途中には星井美希の演じるジーン・ヘイゲンとの会話を挿入。視聴者を飽きさせない工夫だ。コミュニティ画面の立ち絵に、原作より持ってきた英語音声と日本語字幕を挿入。このシーンは自分で思っていた以上にそれっぽくなった。どうやら英語音声と字幕のせいで、脳が場面の意味を補完してくれるらしい。

 

画面に雨を合成するのは大変な作業だった。雨のエフェクト自体は簡単にかけられるのだが、画面が寄せか引きか、そして角度によっても雨の方向を微妙に変える。
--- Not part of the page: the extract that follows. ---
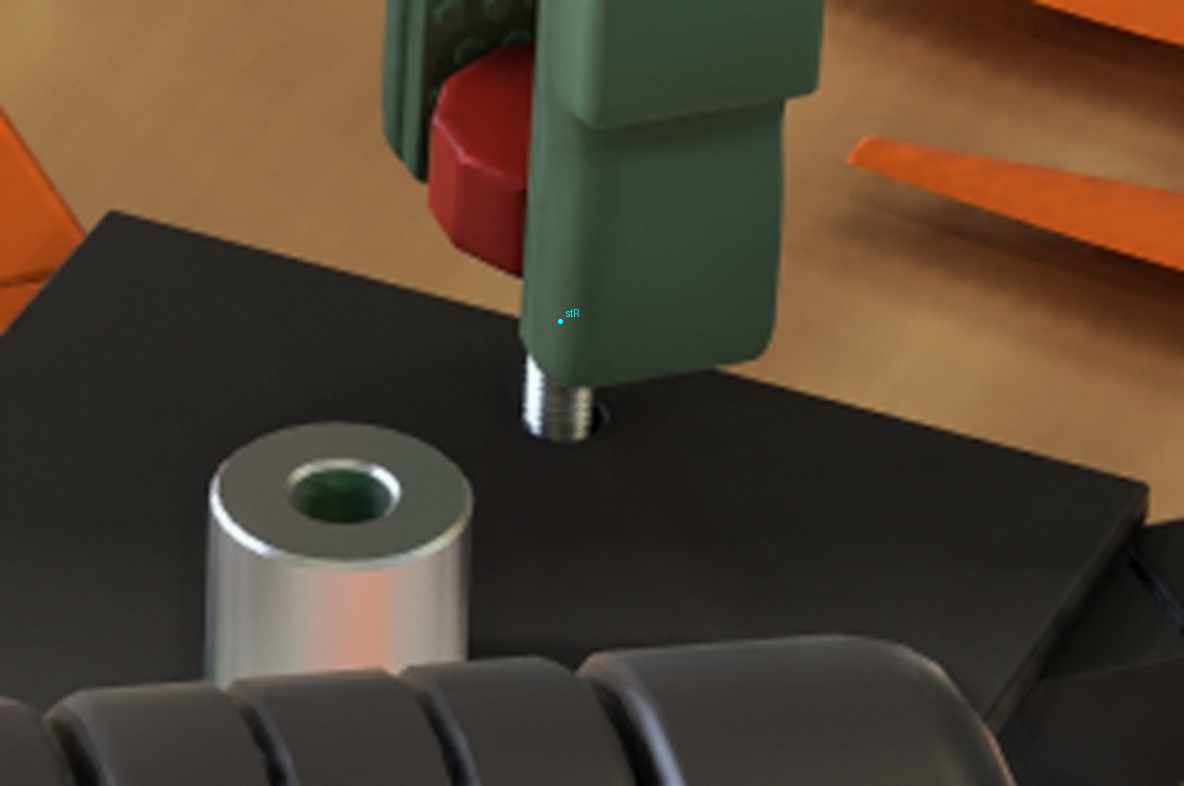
背後のサーチライトやプロジェクターも考慮して、なおかつ真が画面に溶け込んでしまわないように雨を「削って」真を浮き上がらせる。ほとんど1コマずつの作業である。この作業をおろそかにすると、いかにも画面に雨を嵌め込んだだけの合成の産物になってしまう。僕の描く雨はレイヤーの内側に、ステージに直接降る雨でなくてはならないのだ。

 

あくまでも自然に、しかし印象的に雨を降らせる。この作業は後に思い出しても地獄だった。

 

技術的にも新たに覚えなくてはいけないことが多くて大変だったが、何のことはない。完成形がしっかりとイメージできてさえいれば、そこに至る方法など何とかなってしまうものだ。

 

その週の土日はこの作業で完全に潰れた。僕は自分で作った動画が、確固たる一つの意味を持とうとしているのを感じていた。これは単なる「雨に唄えば」の再現ではない。アイドルMADという地平の果てに広がる。まったく新しい映像世界だった。

 

 

真は踊る。

雨の中踊る。

 

 

 

 

完成したMADをエンコードし、ニコニコ動画に投稿して数時間。前回とは明らかに再生数の伸びが違う。コメントにも興奮と賞賛が感じられる、実に落ち着いた丁寧な批評のコメントも、興奮と感激を感じさせる大文字のコメントも、どちらも等しく嬉しかった。拍手を浴びているかのようなおもはゆい感情。

 

このまま順調に伸びていけば週刊ランキング入りも狙えそうだったが、僕はその動画の行く末をずっと見続けるわけに行かなかった。サトウさんから突然電話がかかってきたのだ。

 

「スーツはお持ちですか?」

 

唐突な切り出し方だなと思いつつ、はいと答える。

 

「あれが完成いたしました。つきましてはちょっとしたパーティーを開いてお披露目を致しますので、お嬢様が貴方にもお友達として、参加いただきたいとのことです。正装の上お越しになってください」

 

サトウさんはお友達として、の部分を物凄く強調した。

完成したというと「MAMI」とかいうコンピュータのことだろうか。

 

「いいんですか? 以前は二度と会うなとまで言ってたのに」

「お嬢様のご希望ですので。それにお嬢様を何度か助けていただいたのは事実ですし、私もそこまで報恩を知らぬ人間ではありません」

「そうですか……分かりました、じゃあ行きます」

「『本日』朝10時に迎えにあがります」

 

電話を終えて時計を見る。実にあと8時間しかない。というか深夜の2時に電話かけてくるってどうなんだろう、大人として。

僕は伊織のことを思い出していた。直接会うのは一ヶ月ぶりほどにもなろうか。気の強そうな目線と、腰をそらして堂々と立つその姿。ひときわ目立つ大きな額、棘がありながらも人をひきつけてやまない甲高い声。

 

僕はXbox360を起動させ、伊織をプロデュースしていたセーブデータを読み込む。そして明け方までプレイして、座った姿勢のまま僅かにまどろむ。